The turbine section may include multiple stages of rotatable blades and static vanes. An annular shroud or blade outer air seal may be provided around the blades in close radial proximity to the tips of the blades to reduce the amount of gas flow that escapes around the blades. The shroud typically includes a plurality of arc segments that are circumferentially arranged. The arc segments may be abradable to reduce the radial gap with the tips of the blades.
A seal for a gas turbine engine according to an example of the present disclosure includes a plurality of seal arc segments. Each of the seal arc segments includes radially inner and outer sides and sloped first and second circumferential sides. The seal arc segments are circumferentially arranged about an axis such that the sloped first and second circumferential sides define gaps circumferentially between adjacent ones of the seal arc segments. Each of the gaps extends from the radially inner side along a respective central gap axis that slopes with respect to a radial direction from the axis.
In a further embodiment of any of the foregoing embodiments, the central gap axis has an exterior angle α of 10°-80° with the radial direction.
In a further embodiment of any of the foregoing embodiments, at least one of the first and second circumferential sides includes a compound angle.
In a further embodiment of any of the foregoing embodiments, each of the gaps includes an elbow at which the slope of the central gap axis changes.
In a further embodiment of any of the foregoing embodiments, the central gap axis has an exterior angle β of less than 80° with respect to a circumferential gas flow direction along the radially inner sides.
In a further embodiment of any of the foregoing embodiments, the slope of the central gap axis is congruent with a circumferential flow direction at the radially inner sides.
In a further embodiment of any of the foregoing embodiments, the gaps are substantially linear.
A gas turbine engine according to an example of the present disclosure includes a rotor section that has a rotor with a plurality of blades and at least one annular seal circumscribing the rotor.

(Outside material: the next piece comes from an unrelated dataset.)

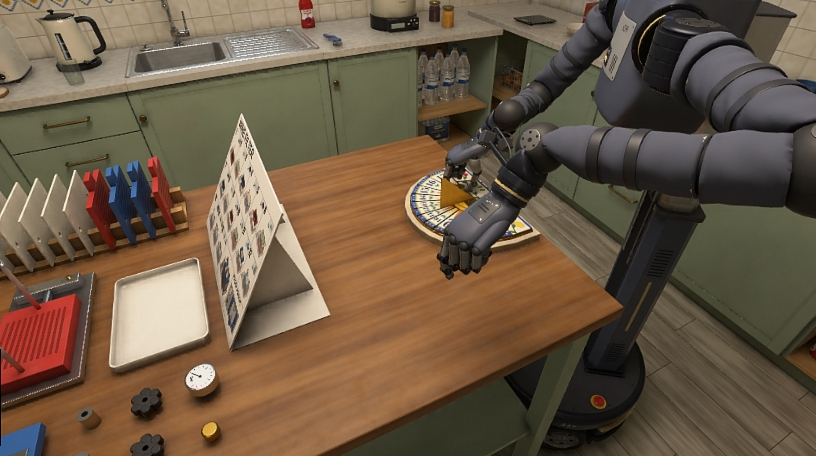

The annular seal includes a plurality of seal arc segments. Each of the seal arc segments includes radially inner and outer sides and sloped first and second circumferential sides. The seal arc segments are circumferentially arranged about an axis such that the sloped first and second circumferential sides define gaps circumferentially between adjacent ones of the seal arc segments. The gaps extend from the radially inner sides along a central gap axis that slopes with respect to a radial direction from the axis.
In a further embodiment of any of the foregoing embodiments, the central gap axis has an exterior angle α of 80°-10° with the radial direction.
In a further embodiment of any of the foregoing embodiments, at least one of the first and second circumferential sides includes a compound angle.
In a further embodiment of any of the foregoing embodiments, each of the gaps includes an elbow at which the slope of the central gap axis changes.
In a further embodiment of any of the foregoing embodiments, the central gap axis has an exterior angle β of less than 80° with respect to a circumferential gas flow direction along the radially inner sides.
In a further embodiment of any of the foregoing embodiments, the slope of the central gap axis is congruent with a rotational direction of the rotor.
In a further embodiment of any of the foregoing embodiments, each of the seal arc segments include an internal cooling passage that opens at one of the sloped first and second circumferential sides.
A seal arc segment for a gas turbine engine according to an example of the present disclosure include a seal arc segment body defining radially inner and outer sides and sloped first and second circumferential sides that extend from the radially inner side.
In a further embodiment of any of the foregoing embodiments, at least one of the sloped first and second circumferential sides has an exterior angle θ of less than 80° with the radially inner side.
In a further embodiment of any of the foregoing embodiments, the seal arc segment body includes an internal cooling passage that opens at one of the sloped first and second circumferential sides.
The various features and advantages of the present disclosure will become apparent to those skilled in the art from the following detailed description. The drawings that accompany the detailed description can be briefly described as follows.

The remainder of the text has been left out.